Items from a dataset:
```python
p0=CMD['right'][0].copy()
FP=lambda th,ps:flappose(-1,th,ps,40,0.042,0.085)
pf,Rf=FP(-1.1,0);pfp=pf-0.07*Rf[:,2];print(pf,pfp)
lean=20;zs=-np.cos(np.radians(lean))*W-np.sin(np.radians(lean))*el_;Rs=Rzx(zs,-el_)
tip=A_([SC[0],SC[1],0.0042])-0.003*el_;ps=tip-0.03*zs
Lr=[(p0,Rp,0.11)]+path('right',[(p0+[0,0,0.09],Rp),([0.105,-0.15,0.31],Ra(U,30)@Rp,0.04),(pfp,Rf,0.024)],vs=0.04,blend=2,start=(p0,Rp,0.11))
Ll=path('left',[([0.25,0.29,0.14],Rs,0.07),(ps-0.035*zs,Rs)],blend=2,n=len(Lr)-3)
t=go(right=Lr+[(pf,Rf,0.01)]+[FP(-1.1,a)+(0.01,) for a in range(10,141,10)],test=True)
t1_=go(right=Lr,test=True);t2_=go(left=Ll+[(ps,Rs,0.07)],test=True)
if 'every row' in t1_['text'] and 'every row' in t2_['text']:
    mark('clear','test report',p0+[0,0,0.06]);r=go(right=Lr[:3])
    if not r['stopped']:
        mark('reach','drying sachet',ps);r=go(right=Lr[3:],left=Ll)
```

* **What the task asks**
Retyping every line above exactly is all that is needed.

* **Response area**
```python
p0=CMD['right'][0].copy()
FP=lambda th,ps:flappose(-1,th,ps,40,0.042,0.085)
pf,Rf=FP(-1.1,0);pfp=pf-0.07*Rf[:,2];print(pf,pfp)
lean=20;zs=-np.cos(np.radians(lean))*W-np.sin(np.radians(lean))*el_;Rs=Rzx(zs,-el_)
tip=A_([SC[0],SC[1],0.0042])-0.003*el_;ps=tip-0.03*zs
Lr=[(p0,Rp,0.11)]+path('right',[(p0+[0,0,0.09],Rp),([0.105,-0.15,0.31],Ra(U,30)@Rp,0.04),(pfp,Rf,0.024)],vs=0.04,blend=2,start=(p0,Rp,0.11))
Ll=path('left',[([0.25,0.29,0.14],Rs,0.07),(ps-0.035*zs,Rs)],blend=2,n=len(Lr)-3)
t=go(right=Lr+[(pf,Rf,0.01)]+[FP(-1.1,a)+(0.01,) for a in range(10,141,10)],test=True)
t1_=go(right=Lr,test=True);t2_=go(left=Ll+[(ps,Rs,0.07)],test=True)
if 'every row' in t1_['text'] and 'every row' in t2_['text']:
    mark('clear','test report',p0+[0,0,0.06]);r=go(right=Lr[:3])
    if not r['stopped']:
        mark('reach','drying sachet',ps);r=go(right=Lr[3:],left=Ll)
```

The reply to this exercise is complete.